More specific to Palo Alto Networks, it is carrying out a business transformation that is emphasizing physical firewall products in favor of subscription security services. As you can imagine, this is expected to lead to more consistent revenue recognition and significantly better margins over the long term.
Palo Alto has also not been shy about making a bolt-on acquisition to broaden its product portfolio and appeal to more small and medium-sized businesses. It would be a smart decision to abandon very near-term margins in order to tap a larger share of the cloud-protection market.
Did I mention how important consumption is to the American economy? Coronovirus-induced recession with Biden, e-commerce juggling likely to lead to an economic rebound Adventuress (NASDAQ: AMZN) A wholly-own stock is created.
According to e-marketer, Amazon controls an estimated 38.7% of online sales in the US, keeping in mind the recurring theme on this list of market share dominance. Next year, it will expand to around 40%. For some contexts, Amazon’s share of US e-commerce is about 33 percent higher than its next-closest competitor. Despite not having much to write home about with retail margins, the company’s marketplace keeps consumers loyal to the Amazon brand.
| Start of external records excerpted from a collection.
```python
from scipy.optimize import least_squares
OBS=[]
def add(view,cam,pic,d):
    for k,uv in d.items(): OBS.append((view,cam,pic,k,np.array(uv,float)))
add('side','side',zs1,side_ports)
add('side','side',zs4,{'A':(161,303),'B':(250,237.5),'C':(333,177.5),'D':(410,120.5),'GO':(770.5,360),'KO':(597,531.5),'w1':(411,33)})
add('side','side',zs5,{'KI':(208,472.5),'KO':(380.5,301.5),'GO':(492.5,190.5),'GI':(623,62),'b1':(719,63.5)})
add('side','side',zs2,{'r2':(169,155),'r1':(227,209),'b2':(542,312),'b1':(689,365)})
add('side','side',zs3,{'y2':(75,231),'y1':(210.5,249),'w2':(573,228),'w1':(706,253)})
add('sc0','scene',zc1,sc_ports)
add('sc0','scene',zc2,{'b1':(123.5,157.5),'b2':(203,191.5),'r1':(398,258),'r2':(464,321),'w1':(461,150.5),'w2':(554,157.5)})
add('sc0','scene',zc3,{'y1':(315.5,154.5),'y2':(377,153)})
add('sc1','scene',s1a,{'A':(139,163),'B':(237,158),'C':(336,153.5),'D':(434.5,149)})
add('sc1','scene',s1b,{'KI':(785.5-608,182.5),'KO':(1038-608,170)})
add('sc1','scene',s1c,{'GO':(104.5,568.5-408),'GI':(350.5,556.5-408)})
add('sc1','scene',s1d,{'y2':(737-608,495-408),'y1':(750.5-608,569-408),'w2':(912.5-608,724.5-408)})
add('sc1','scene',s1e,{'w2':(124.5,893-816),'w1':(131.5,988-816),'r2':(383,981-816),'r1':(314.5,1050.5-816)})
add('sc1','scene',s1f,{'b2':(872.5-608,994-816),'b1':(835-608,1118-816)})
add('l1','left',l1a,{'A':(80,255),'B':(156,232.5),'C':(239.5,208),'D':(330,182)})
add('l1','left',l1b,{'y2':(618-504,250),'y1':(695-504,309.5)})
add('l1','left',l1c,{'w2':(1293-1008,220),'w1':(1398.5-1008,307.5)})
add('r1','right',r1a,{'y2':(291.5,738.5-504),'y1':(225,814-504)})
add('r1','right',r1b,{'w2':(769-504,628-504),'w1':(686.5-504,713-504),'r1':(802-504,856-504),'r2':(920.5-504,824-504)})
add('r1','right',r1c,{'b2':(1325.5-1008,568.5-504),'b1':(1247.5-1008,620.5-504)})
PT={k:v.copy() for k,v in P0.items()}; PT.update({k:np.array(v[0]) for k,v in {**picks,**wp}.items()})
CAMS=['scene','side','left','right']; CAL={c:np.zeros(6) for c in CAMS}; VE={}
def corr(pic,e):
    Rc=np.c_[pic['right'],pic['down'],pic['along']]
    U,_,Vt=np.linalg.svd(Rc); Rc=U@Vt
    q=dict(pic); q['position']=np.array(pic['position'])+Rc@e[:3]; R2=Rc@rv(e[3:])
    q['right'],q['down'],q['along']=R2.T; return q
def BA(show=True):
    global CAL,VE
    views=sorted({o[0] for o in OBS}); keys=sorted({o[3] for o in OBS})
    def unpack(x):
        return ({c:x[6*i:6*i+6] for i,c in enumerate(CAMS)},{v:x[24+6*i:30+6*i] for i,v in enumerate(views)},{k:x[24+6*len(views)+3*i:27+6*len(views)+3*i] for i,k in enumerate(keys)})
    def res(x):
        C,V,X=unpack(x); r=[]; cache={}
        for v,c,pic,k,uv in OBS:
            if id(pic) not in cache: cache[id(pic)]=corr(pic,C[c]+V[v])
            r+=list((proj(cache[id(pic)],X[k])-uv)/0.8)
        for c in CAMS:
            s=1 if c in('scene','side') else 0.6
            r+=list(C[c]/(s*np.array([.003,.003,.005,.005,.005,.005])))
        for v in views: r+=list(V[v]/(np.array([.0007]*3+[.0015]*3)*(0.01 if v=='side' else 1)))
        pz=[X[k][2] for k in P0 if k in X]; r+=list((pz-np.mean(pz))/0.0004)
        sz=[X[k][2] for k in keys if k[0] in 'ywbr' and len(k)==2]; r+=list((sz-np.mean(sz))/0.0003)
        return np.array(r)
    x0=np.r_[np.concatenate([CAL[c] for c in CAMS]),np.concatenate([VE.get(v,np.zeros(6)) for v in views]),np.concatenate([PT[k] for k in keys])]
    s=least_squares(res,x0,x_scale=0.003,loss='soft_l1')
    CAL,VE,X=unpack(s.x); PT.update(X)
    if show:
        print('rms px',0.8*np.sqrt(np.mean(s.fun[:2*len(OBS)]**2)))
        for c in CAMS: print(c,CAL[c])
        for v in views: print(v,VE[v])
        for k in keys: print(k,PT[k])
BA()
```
It is also signed to a major membership to over 150 million people worldwide.
As I have previously discussed, Amazon should see rapid development of its cloud-infrastructure segment, Amazon Web Services (AWS). AWS logged back-to-back quarters of 29% year-over-year sales, and has an annual run-rate of more than $ 46 billion in sales. AWS’s retail- and advertising-based revenue is significantly higher than Amazon’s. Like Spontaneous Surgical, Amazon should see more of its operating cash flow as cloud infrastructure grows at a greater percentage of total sales.